10. N’ignorez pas la gestion des maladies graves non liées au COVID-19 pendant la pandémie
Plusieurs études ont montré que les soins pour des maladies telles que le cancer, la tuberculose et les maladies cardiaques et rénales, ainsi que pour des pathologies telles que la santé mentale, l’accouchement, les soins périnatals et la vaccination des enfants, ont souffert pendant la pandémie. Cela a de sérieuses implications sur vos résultats. Les services de santé essentiels doivent continuer d’être fournis pendant toute pandémie. Par exemple, on estime que la suspension des services de cancérologie entraînera plus de décès que ceux dus au COVID-19 pendant la pandémie.

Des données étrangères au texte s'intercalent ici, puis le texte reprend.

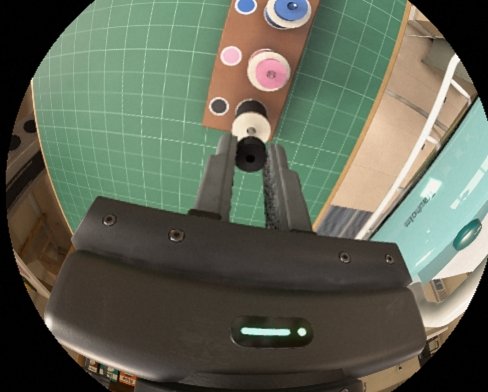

Les recommandations de Choisir avec soin pour la prévention, les soins et le contrôle du COVID-19 incluent les meilleures données probantes actuellement disponibles et abordent les pratiques courantes, inefficaces, de faible valeur ou nuisibles dans la réponse au COVID-19 dans plusieurs pays. Toutes les recommandations sont basées sur des preuves solides et peuvent améliorer les résultats du contrôle mondial de la pandémie. Ces mesures sont particulièrement pertinentes dans les pays à revenu faible ou intermédiaire, où les ressources sont rares, où les dépenses publiques de santé sont faibles et où une utilisation optimale est cruciale.
Nous soulignons que ces recommandations ne visent pas à remplacer les protocoles de traitement ; ils visent plutôt à promouvoir une prise de décision partagée par les patients et les médecins et à fournir des conseils aux médecins traitants et au grand public.
Notre liste consensuelle de recommandations pour le contrôle de la COVID-19 a plusieurs implications.
Premièrement, il fournit des conseils au grand public sur des mesures simples qui pourraient réduire son risque de contracter le COVID-19 ; Nous soulignons l’importance d’une utilisation appropriée des masques, en évitant les endroits très fréquentés et en encourageant une ventilation adéquate à l’intérieur, sur la base d’une compréhension croissante de la transmission du SRAS-CoV-2.
Deuxièmement, cette liste consensuelle fournit des conseils pratiques aux patients sur ce qu’ils doivent faire lorsqu’ils développent des symptômes ou sont testés positifs pour le COVID-19, notamment reconnaître les symptômes et les signes qui nécessitent des soins médicaux. L’orientation des patients est importante, car les systèmes de santé doivent également adopter un système de triage hospitalier dans lequel les patients atteints d’une maladie légère à modérée ne sont pas admis à l’hôpital, de sorte que de précieux lits d’hôpitaux sont réservés aux patients souffrant de maladies plus graves.
Troisièmement, la liste consensuelle fournit des recommandations claires au grand public sur la vaccination , car les vaccins constituent la voie la plus importante vers le contrôle de la pandémie.
Quatrièmement, la liste consensuelle encourage les cliniciens à prendre des décisions thérapeutiques fondées sur des données probantes et fondées sur les résultats, qui optimiseront les ressources et éviteront le gaspillage. En diffusant ces recommandations, nous décourageons également les pratiques médicales défensives des médecins qui craignent des litiges ou des critiques s’ils ne traitent pas leurs patients avec des thérapies non éprouvées.
Enfin, nous soulignons l’importance de maintenir les domaines de santé essentiels non liés à la COVID-19, tels que le cancer, la tuberculose, les maladies rénales et cardiaques, la santé mentale et la santé reproductive, même pendant les pandémies majeures, car les conséquences de ne pas le faire sont désastreuses. Lors des vagues ultérieures de la pandémie, les décisions politiques doivent garantir que, même si les soins pour le COVID-19 sont maintenus, la fourniture des autres services de santé essentiels se poursuit sans interruption.